As cassações de mandatos e direitos políticos de parlamentares e outros ativistas sociais por parte da ditadura militar instaurada em 31 de março de 1964 no país provocaram polêmicas acirradas na Paraíba em torno de responsabilidades ou envolvimento de agentes de expressão que estavam no poder. Último governador eleito em plena vigência do regime que durou até 1985 e que completará 55 anos esta semana, João Agripino Filho foi tido como mentor de algumas cassações, devido ao trânsito privilegiado nas esferas centrais em Brasília. A este repórter, disse que, na verdade, conseguira evitar a degola de muitos dos que figuravam no índex, não tendo poderes plenipotenciários para barrar punições injustas ou inexplicáveis.
Seu filho, João Agripino de Vasconcelos Maia (João Neto), que foi deputado federal constituinte e candidato a governador da Paraíba em 1990, reagiu com veemência a insinuações do historiador José Octávio de Arruda Melo de que o pai teve a ver com todas as cassações. Quando não as promoveu diretamente, ficou calado. Nada foi feito sem a anuência de João Agripino, proclamou José Octávio. Além de José Octávio, os ex-deputados José Joffilly e Antônio Vital do Rêgo fizeram insinuações nessa linha. João Neto disse que não iria permitir que maculassem a memória do pai com fatos mentirosos ou que distorçam a realidade. Asseverou que, pela sua conduta pessoal em incontáveis episódios da sua vida pública, Agripino seria incapaz de pedir a cassação de quem quer que fosse, ainda que se tratasse do inimigo mais renhido.
E exemplificou: Ele ofereceu abrigo a Arthur Virgílio, líder de João Goulart no Senado, a Celso Furtado, José Medeiros, quando da iminência da prisão. Mandou soltar Luiz Travassos, presidente da União Nacional dos Estudantes, UNE, preso em João Pessoa e procurado pelo regime militar, bem como inúmeros colegas dele. Meu pai apelou ao então deputado Humberto Lucena no sentido de que moderasse seus ataques ao regime, pois estavam querendo sua cabeça. Humberto foi líder do MDB na vigência da ditadura militar, implantada com apoio de segmentos da sociedade civil, e fez pronunciamentos enérgicos denunciando violações de direitos humanos, a exemplo da prática de torturas contra presos políticos.

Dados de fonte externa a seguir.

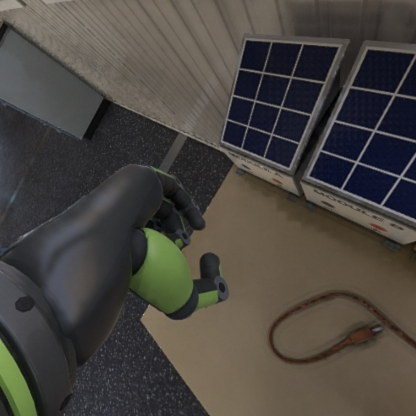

– Certa feita, quase de madrugada, atendi uma ligação telefônica do Palácio do Planalto. Era o general Jayme Portela. Queria comunicar a João Agripino que não fora possível evitar a cassação de Newton Rique, prefeito de Campina Grande. Meu pai, com a franqueza habitual, considerou absurdo o ato. Agiu corretamente com Pedro Gondim, vítima do arbítrio, prevenindo-o da intenção dos militares em subtrair seus direitos políticos. E com a mesma autoridade que caracterizou a vida pública retilínea, disse ao general Samuel Alves Corrêa, comandante do Grupamento de Engenharia, que não demitiria os secretários Antônio Mariz, Juarez Farias e Otacílio Silveira, acusados serem contrários à ideologia da revolução relatou João Agripino Neto. Esse depoimento consta do perfil de João Agripino no livro A Fala do Poder, de autoria deste repórter.
No que diz respeito à cassação de juízes paraibanos, que teria tido a chancela do ex-governador João Agripino, João Neto foi enfático: Ele nunca escondeu de ninguém que havia encaminhado ao poder militar uma lista de onze juízes, elaborada pelo Tribunal de Justiça da Paraíba, com os nomes daqueles que o Tribunal entendia serem corruptos, cachaceiros e outros que tais. João Agripino foi mero intermediário, porque entendia que a Justiça devia ser expurgada dos que não faziam jus à toga. Outros depoimentos que foram eclodindo ao longo dos anos deixaram patente que Agripino, embora fosse tido como revolucionário de primeira hora, não foi subserviente aos novos donos do poder. Pelo contrário, atritou-se inúmeras vezes com chefes militares desejosos de interferir no encaminhamento de soluções para problemas inerentes à Paraíba. Tal se deu, por exemplo, na questão do jogo do bicho, que era tolerado na Paraíba e com resultados de apostas divulgados pela emissora oficial, a rádio Tabajara. Agripino foi admoestado pelo general Kandall da Fonseca, comandante do IV Exército, de que estava cometendo uma temeridade ao tolerar uma prática ilegal. Isso pode parecer desmoralização do regime, alertou, ao que Agripino redarguiu: General, joga-se nas suas barbas, aqui na jurisdição do IV Exército. E ofereceu a prova dos noves, exibindo a pule de uma aposta que seu motorista Armando havia feito, a seu pedido, numa casa lotérica na entrada do Recife. O general nunca mais tocou no assunto.